STRUCTURAL HEALTH MONITORING 2025

Rodent behavior studies in neuroscience and psychology investigate various sensory and motor responses. One such study examines the acoustic startle response (ASR), an unconditional reflex to an unexpected and intense acoustic stimulus characterized by a rapid contraction of facial and skeletal muscles. These contractions generate subtle mechanical forces that propagate through the surface that the animal is in contact with, resulting in acoustic emission (AE) signals. The AE signals travel through the plate as guided ultrasonic waves, carrying information about the animal's motor response to ASR and its physiology, behavior, and underlying psychological state. Various ASR experiments were conducted to assess animal’s reactions to sudden auditory stimuli. The experiments involved three strains of mice (129S6/SvEv, CBA/CaJ, and C57BL/6J) in an open field equipped with AE sensors. The AE data were collected as discrete wavepackets (AE hits) using an amplitude threshold-based acquisition system, with each hit containing signal features that characterize the corresponding movement or behavior. We propose the use of the Explainable Boosting Machine (EBM) to analyze AE data generated by the animal during movement. Our goal is to distinguish ASR-related AE hits from normal AE activity, aiming to analyze the characteristics of each hit to confirm its association with ASR events.
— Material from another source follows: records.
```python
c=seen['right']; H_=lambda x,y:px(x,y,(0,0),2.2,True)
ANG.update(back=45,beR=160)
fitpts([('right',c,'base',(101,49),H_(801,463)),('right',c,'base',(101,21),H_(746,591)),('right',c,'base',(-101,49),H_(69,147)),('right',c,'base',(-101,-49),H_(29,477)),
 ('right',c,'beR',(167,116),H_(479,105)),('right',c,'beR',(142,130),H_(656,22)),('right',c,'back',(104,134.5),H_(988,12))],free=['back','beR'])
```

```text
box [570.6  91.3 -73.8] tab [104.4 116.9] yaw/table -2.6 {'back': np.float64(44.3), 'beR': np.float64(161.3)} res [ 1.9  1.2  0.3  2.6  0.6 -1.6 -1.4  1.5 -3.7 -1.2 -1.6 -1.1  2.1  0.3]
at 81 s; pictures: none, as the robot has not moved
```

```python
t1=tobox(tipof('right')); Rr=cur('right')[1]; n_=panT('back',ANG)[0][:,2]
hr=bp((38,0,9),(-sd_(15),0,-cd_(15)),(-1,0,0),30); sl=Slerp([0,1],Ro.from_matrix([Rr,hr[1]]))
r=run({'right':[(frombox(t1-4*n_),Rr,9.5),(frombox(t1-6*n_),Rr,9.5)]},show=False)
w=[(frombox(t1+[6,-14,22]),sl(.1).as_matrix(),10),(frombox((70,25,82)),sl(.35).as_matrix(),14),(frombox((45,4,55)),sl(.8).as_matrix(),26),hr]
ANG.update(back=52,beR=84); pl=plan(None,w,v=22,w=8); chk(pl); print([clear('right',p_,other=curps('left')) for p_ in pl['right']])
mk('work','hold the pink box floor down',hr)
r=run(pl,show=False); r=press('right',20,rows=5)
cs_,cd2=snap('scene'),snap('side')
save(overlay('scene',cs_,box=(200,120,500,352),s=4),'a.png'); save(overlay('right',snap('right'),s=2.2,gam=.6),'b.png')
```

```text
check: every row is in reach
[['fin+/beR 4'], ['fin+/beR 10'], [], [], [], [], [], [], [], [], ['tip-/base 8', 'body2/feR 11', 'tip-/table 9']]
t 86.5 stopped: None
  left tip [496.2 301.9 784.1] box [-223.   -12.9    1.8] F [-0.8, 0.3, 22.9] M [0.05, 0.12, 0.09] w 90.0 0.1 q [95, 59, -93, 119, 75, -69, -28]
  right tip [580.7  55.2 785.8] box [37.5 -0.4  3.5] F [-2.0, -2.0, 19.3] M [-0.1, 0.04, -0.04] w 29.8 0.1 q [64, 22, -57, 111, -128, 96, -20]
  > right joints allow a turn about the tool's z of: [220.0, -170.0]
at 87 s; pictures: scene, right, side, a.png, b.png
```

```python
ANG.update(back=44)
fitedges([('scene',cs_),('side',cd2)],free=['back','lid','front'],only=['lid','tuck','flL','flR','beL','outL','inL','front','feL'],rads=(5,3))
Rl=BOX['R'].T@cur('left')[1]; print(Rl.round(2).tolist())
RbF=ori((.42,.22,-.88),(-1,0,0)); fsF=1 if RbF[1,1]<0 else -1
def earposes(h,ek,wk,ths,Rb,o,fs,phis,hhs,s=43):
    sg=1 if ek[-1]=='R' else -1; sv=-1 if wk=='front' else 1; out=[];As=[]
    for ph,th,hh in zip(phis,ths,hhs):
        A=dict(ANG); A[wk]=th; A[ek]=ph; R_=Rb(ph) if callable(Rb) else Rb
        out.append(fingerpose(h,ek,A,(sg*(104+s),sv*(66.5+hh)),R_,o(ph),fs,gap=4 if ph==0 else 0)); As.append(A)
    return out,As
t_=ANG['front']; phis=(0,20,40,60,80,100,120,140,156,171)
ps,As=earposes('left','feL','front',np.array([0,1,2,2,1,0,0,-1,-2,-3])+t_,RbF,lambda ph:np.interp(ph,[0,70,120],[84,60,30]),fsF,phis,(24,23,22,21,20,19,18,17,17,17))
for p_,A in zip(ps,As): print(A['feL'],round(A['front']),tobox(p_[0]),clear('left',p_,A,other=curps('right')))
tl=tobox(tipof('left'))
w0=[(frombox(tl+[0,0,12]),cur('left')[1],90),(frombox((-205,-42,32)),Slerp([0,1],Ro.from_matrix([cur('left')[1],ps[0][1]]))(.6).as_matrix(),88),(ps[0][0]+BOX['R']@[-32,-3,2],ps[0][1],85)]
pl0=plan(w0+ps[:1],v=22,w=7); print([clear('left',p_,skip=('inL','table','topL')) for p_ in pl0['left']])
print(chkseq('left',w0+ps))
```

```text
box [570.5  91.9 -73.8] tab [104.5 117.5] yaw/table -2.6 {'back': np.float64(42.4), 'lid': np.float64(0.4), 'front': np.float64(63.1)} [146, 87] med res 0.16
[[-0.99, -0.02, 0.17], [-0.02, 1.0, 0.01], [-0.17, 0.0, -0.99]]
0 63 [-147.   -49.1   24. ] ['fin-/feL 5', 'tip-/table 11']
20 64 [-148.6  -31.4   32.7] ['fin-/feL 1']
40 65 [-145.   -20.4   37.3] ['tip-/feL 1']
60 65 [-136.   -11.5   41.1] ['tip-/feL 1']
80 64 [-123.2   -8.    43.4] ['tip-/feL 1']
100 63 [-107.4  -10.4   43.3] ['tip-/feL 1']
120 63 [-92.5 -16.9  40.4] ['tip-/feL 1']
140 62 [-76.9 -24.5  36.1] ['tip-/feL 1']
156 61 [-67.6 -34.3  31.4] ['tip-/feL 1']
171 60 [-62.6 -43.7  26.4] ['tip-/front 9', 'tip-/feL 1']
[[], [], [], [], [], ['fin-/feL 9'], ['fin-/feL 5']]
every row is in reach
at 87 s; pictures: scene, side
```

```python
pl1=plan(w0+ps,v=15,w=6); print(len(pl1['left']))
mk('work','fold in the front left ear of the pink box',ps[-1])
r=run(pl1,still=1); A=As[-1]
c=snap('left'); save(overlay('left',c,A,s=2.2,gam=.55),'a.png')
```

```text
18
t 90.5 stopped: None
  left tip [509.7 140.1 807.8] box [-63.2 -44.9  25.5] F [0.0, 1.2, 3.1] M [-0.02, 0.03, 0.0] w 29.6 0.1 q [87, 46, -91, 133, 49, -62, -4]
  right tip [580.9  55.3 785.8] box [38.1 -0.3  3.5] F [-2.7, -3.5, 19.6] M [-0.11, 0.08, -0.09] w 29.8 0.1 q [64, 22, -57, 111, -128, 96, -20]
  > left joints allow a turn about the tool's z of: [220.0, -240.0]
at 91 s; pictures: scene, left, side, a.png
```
This classification is crucial not just for the detection of ASR occurrences but for analyzing the intensity and variability of startle responses across different conditions and strains. The dataset consists of AE-derived features (e.g., amplitude and frequency) combined with biometric factors (e.g., weight, sex) and environmental variables (e.g., lighting conditions, stress exposure). By leveraging EBM’s interpretability, this study identifies key factors influencing ASR and provides a transparent, data-driven approach for analyzing ASR in rodents. EBM provides an effective means to understand complex animal-structure interaction and to analyze the dynamic interplay between body movements and surrounding structures, revealing their mutual influences and shedding light on intricate biomechanical patterns.